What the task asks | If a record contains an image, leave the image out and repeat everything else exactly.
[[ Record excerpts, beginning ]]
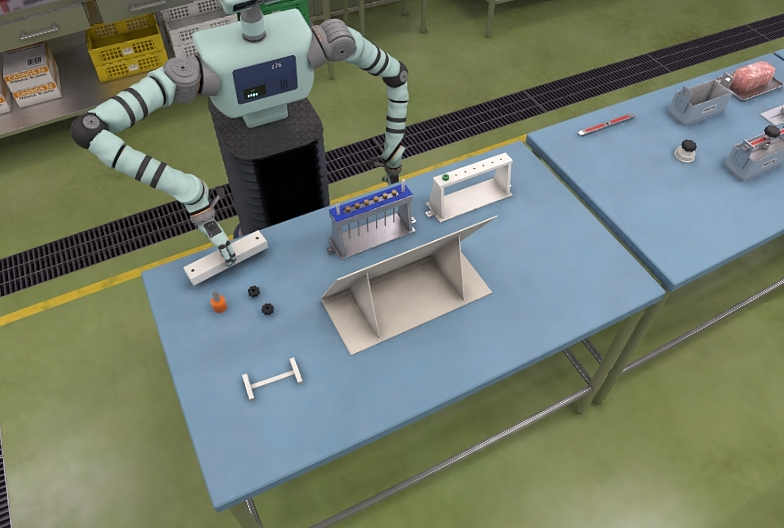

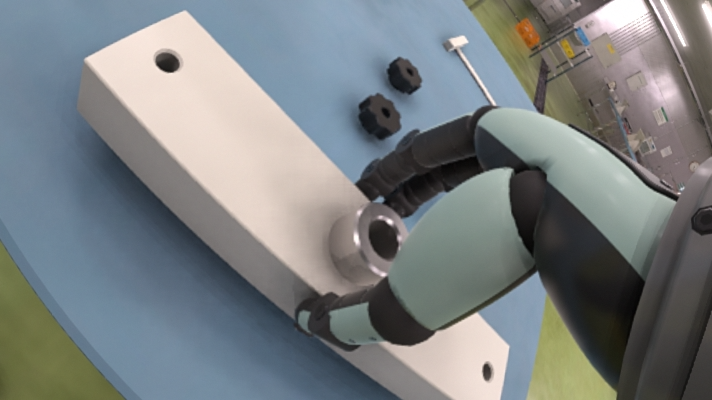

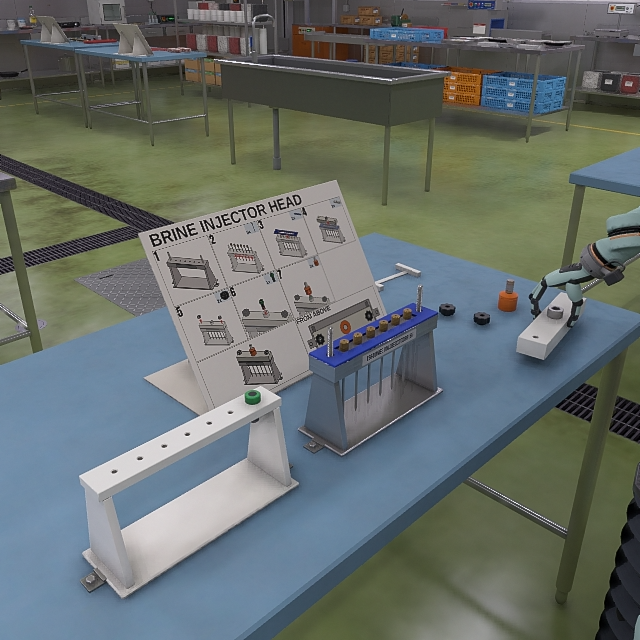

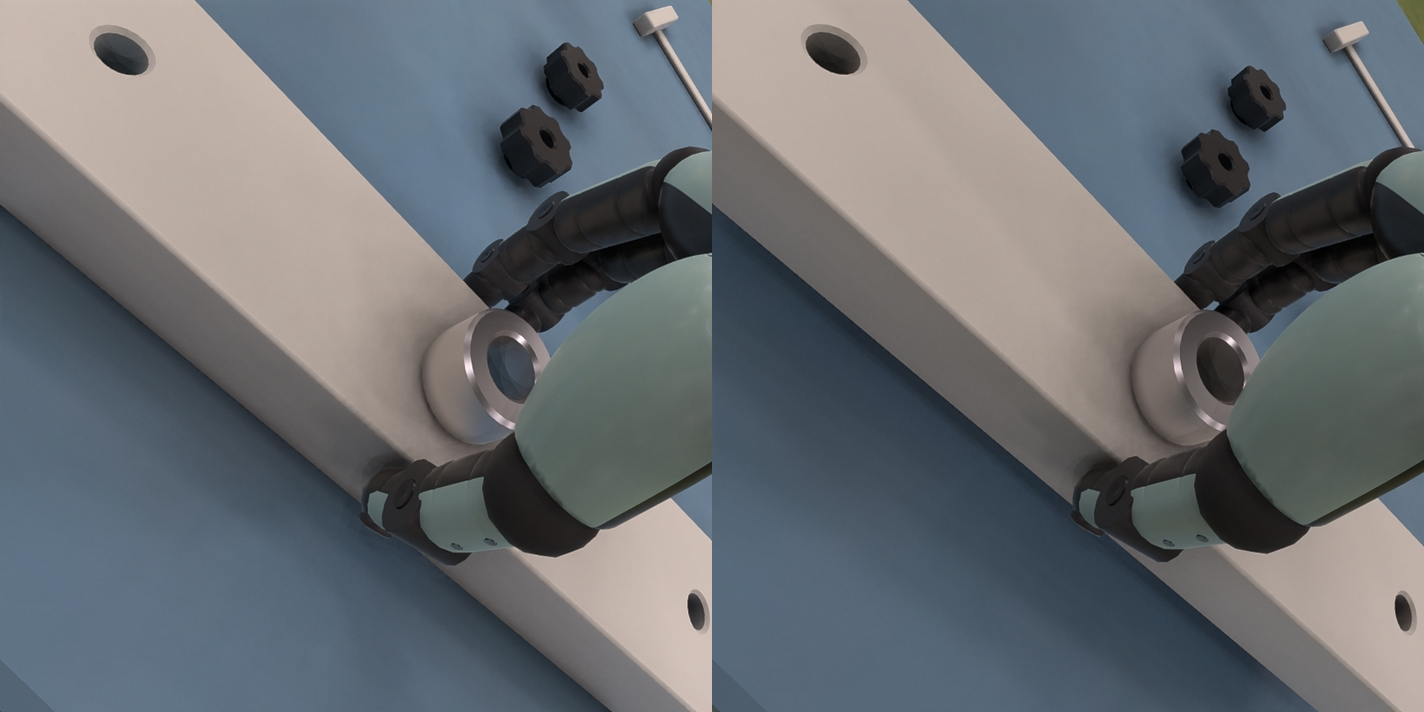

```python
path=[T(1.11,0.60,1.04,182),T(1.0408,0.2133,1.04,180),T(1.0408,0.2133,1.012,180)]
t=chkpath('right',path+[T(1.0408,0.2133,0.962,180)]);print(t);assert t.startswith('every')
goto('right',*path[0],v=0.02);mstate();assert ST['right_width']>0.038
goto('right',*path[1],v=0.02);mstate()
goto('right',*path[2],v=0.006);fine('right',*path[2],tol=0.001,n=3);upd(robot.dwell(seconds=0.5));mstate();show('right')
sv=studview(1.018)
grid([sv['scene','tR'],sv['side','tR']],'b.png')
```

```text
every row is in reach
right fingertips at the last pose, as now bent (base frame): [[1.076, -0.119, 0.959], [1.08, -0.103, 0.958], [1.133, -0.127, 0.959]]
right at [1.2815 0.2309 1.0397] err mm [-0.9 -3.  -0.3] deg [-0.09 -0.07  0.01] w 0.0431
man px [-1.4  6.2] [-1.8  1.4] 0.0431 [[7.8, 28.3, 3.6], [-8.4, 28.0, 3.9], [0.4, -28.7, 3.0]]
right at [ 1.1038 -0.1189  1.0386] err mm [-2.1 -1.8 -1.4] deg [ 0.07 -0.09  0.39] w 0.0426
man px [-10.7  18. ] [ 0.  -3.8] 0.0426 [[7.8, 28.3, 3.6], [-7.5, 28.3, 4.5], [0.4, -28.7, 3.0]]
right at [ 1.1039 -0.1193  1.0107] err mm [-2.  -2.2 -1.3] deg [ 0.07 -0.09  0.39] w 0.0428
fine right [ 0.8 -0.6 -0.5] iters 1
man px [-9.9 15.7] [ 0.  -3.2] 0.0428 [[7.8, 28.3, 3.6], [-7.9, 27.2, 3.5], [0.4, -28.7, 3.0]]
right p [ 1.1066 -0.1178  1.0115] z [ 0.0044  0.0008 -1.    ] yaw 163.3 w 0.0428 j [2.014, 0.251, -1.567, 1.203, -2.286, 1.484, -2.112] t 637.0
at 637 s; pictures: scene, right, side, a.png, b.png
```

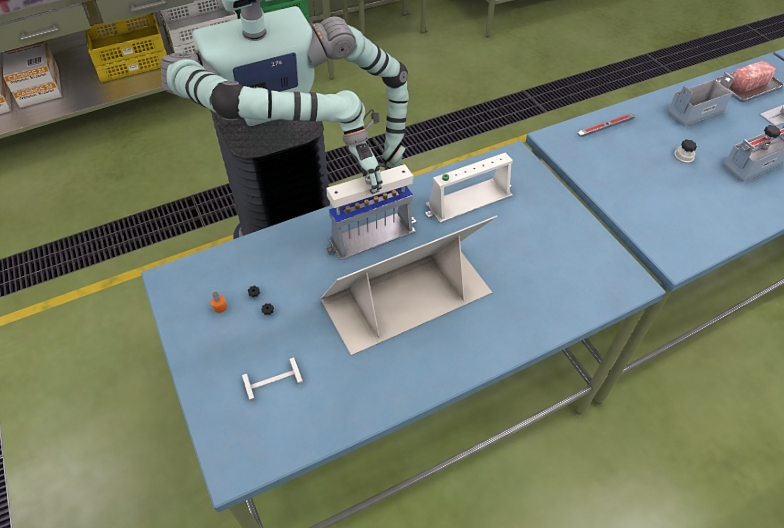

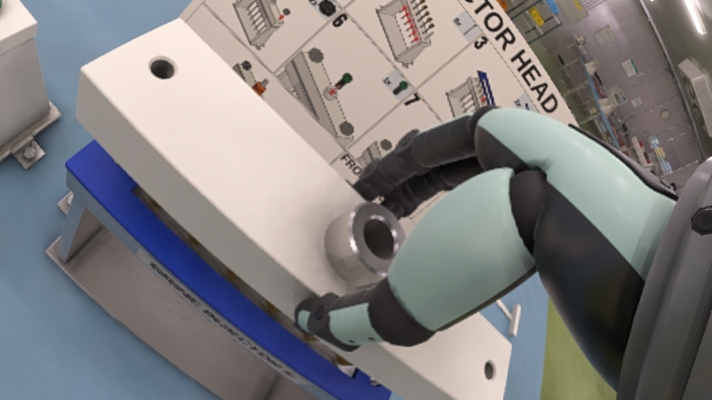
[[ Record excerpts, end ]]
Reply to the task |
```python
path=[T(1.11,0.60,1.04,182),T(1.0408,0.2133,1.04,180),T(1.0408,0.2133,1.012,180)]
t=chkpath('right',path+[T(1.0408,0.2133,0.962,180)]);print(t);assert t.startswith('every')
goto('right',*path[0],v=0.02);mstate();assert ST['right_width']>0.038
goto('right',*path[1],v=0.02);mstate()
goto('right',*path[2],v=0.006);fine('right',*path[2],tol=0.001,n=3);upd(robot.dwell(seconds=0.5));mstate();show('right')
sv=studview(1.018)
grid([sv['scene','tR'],sv['side','tR']],'b.png')
```

```text
every row is in reach
right fingertips at the last pose, as now bent (base frame): [[1.076, -0.119, 0.959], [1.08, -0.103, 0.958], [1.133, -0.127, 0.959]]
right at [1.2815 0.2309 1.0397] err mm [-0.9 -3.  -0.3] deg [-0.09 -0.07  0.01] w 0.0431
man px [-1.4  6.2] [-1.8  1.4] 0.0431 [[7.8, 28.3, 3.6], [-8.4, 28.0, 3.9], [0.4, -28.7, 3.0]]
right at [ 1.1038 -0.1189  1.0386] err mm [-2.1 -1.8 -1.4] deg [ 0.07 -0.09  0.39] w 0.0426
man px [-10.7  18. ] [ 0.  -3.8] 0.0426 [[7.8, 28.3, 3.6], [-7.5, 28.3, 4.5], [0.4, -28.7, 3.0]]
right at [ 1.1039 -0.1193  1.0107] err mm [-2.  -2.2 -1.3] deg [ 0.07 -0.09  0.39] w 0.0428
fine right [ 0.8 -0.6 -0.5] iters 1
man px [-9.9 15.7] [ 0.  -3.2] 0.0428 [[7.8, 28.3, 3.6], [-7.9, 27.2, 3.5], [0.4, -28.7, 3.0]]
right p [ 1.1066 -0.1178  1.0115] z [ 0.0044  0.0008 -1.    ] yaw 163.3 w 0.0428 j [2.014, 0.251, -1.567, 1.203, -2.286, 1.484, -2.112] t 637.0
at 637 s; pictures: scene, right, side, a.png, b.png
```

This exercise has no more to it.